Volunteer workers from nearby temples helped relatives load the victims on to vehicles to be taken home for cremation.
Authorities said an investigation would be launched into the disaster and offered compensation to families of the victims.
Police said 145 people, many of them children, were killed and 37 injured after rumours of a landslide caused thousands of panicked pilgrims to stampede on the narrow path leading to the Naina Devi Temple in the foothills of the Himalayas.
An estimated 25,000 people were on the mountain at the time to celebrate Shravan Navratras, a nine-day festival honouring the Hindu goddess Shakrti.
Pilgrims running down the path collided with devotees on their way up.
With a concrete wall on one side and a precipice on the other, there was nowhere to escape and they were crushed. At one point, a guard rail broke and dozens of people fell to their deaths.
In many cases, families lost several members. Mukesh Chabba went to the temple with 11 other family members to celebrate the recent birth of his son.

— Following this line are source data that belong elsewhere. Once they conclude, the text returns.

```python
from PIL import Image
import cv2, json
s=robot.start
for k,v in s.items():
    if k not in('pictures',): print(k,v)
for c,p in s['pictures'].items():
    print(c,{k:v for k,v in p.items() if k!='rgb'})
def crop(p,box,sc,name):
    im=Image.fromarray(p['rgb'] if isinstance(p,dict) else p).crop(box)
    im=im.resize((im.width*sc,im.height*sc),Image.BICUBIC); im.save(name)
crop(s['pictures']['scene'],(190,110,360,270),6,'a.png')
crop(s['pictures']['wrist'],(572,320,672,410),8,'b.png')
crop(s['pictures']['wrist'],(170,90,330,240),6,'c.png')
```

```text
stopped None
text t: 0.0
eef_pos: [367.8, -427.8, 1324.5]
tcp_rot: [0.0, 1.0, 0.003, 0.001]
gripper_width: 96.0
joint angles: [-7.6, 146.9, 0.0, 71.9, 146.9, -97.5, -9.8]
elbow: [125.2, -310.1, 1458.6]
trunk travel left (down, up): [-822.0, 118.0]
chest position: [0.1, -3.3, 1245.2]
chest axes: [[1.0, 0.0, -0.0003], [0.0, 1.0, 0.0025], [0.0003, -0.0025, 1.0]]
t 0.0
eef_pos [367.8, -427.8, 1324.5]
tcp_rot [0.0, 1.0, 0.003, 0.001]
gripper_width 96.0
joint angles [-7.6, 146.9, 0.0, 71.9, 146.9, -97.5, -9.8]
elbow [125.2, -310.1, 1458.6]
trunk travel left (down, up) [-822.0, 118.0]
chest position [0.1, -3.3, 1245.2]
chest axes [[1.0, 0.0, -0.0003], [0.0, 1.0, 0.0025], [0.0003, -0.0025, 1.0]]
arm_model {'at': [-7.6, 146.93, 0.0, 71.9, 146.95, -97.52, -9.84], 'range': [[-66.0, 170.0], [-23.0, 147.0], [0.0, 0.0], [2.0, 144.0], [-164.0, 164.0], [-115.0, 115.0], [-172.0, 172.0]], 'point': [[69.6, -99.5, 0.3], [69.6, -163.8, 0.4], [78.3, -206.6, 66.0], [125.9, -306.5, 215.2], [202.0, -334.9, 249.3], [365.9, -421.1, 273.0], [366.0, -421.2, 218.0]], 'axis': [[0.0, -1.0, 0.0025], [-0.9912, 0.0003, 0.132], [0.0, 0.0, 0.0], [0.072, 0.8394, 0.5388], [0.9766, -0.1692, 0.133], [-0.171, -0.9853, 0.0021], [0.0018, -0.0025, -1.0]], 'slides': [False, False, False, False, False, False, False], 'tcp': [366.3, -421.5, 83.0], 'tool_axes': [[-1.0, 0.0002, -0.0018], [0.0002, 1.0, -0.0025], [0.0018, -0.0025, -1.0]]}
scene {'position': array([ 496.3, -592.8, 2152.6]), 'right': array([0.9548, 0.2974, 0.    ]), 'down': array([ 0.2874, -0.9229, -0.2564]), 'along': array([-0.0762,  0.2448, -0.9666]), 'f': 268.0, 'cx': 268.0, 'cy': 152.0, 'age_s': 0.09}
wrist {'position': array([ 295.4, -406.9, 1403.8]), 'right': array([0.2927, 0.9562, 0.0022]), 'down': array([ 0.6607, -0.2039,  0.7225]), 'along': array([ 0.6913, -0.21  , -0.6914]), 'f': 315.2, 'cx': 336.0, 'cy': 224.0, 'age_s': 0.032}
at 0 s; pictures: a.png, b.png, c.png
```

Only five survived.
The 31-year-old farmer lost both his parents, his wife, his two-year-old daughter, his brother and sister-in-law and their 17-year-old daughter.
“There was a lot of shouting and pushing. People fell down and could not get up. They just suffocated,” he said.
He saved his infant son by passing him to a young man who was on a ledge above the main path, he said.
Visiting the scene, Himachal Pradesh state chief minister Prem Kumar Dhuma announced an investigation into the cause of the disaster and said 100,000 rupees would be paid to the families of each victim.